Enable system logging for WordPress plugin and theme development. This can make it easier to know what your code is doing.

Features include:

  • Log to the system log or to a file
  • Easily append or embed any value in log messages
  • Coloured logs indicating strings, numbers, arrays, objects, null values etc.
  • Extract values from arrays of objects
  • Optionally exclude AJAX, Javascripts, CSS and any other pattern of URLs.
  • Intercept PHP errors and log strict warnings
  • Measure memory usage between two points, or the time taken by various parts of your code
  • Easy to switch off for production sites

How to use

Using it is as simple as calling the 'log' action in your templates or plugin.

<?php do_action('log', 'Some log message'); ?>

This will produce a line in your system log:

Jun  4 11:23:08 myserver php/mysite.com[1553]: b8e mysite.com/path-to-page: Some log message

This includes:

  • Jun 4 11:23:08 – The date and time of the log message
  • myserver – The name of this computer
  • php – The program that produced the message
  • mysite.com – The domain name of the site
  • 1553 – The process ID of the running PHP process
  • b8e – A random 3-digit code identifying each page request
  • mysite.com/path-to-page – The URL of the request
  • Some log message – Your message

For more detailed instructions, see the How to use tab.

How to use

To log a message, use the 'log' action in your templates or plugins:

<?php do_action('log', 'Some log message'); ?>

This will output the log message:

Some log message

Embedding values

If you include extra parameters, they’ll be added at the end of the log message:

<?php do_action('log', 'A number and a string', 17, 'foo'); ?>

This will produce the log message:

A number and a string: 17, foo

The value will be formatted correctly depending on its type: integers, strings, arrays, objects, booleans etc.
You don’t need to check if values are null or empty, they’ll still be output safely.

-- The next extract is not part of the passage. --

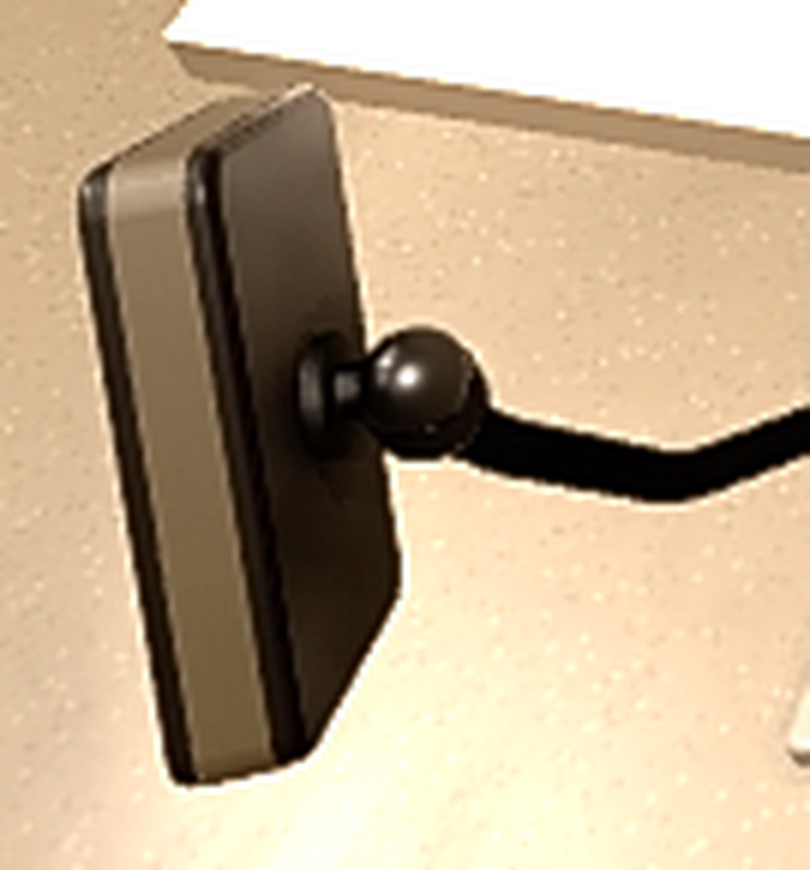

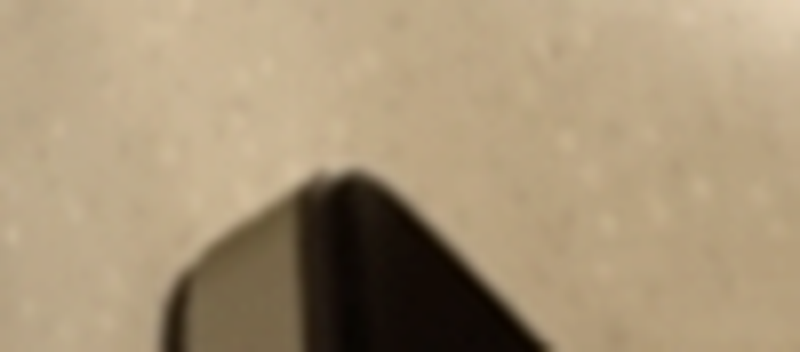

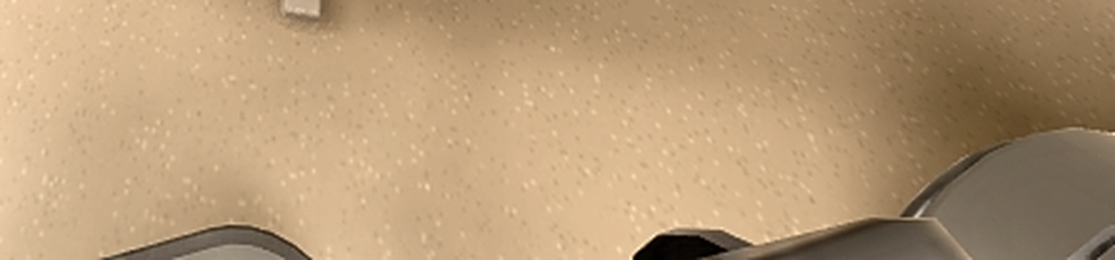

If you put the code %s into your log message, then one of the arguments will be dropped into the message:

<?php do_action('log', 'I have %s numbers', count($numbers), $numbers); ?>

This will produce the log message:

I have 4 numbers: [9, 16, 307, 1]

Selecting fields

Logging a complete object – such as a WordPress post – can be very large, and sometimes it’s only one or two fields you need.
If you put a string starting with an exclamation point "!" followed by a list of field names, they will be selected from the following object.
The following will only show the ID and post_title fields of the post:

<?php do_action('log', 'Loaded the post', '!ID,post_title', $post); ?>

This will produce the log message:

Loaded the post: {ID: 1932, post_title: Test page}

If you do this with an array of objects, those fields will be selected from each of them. The following will output a list of post IDs:

<?php do_action('log', 'Loaded %s posts', count($posts), '!ID', $posts); ?>

This will produce the log message:

Loaded 3 posts: [1932, 1594, 1103]

Coloured logs

If you have coloured logging switched on, values will appear in different colours to indicate their type.
This can make for quicker scanning of log files.
To enable coloured logs, tick the Coloured logs checkbox on the settings page.
Then use the log.sh script, included with this plugin, to decode and display the coloured log files.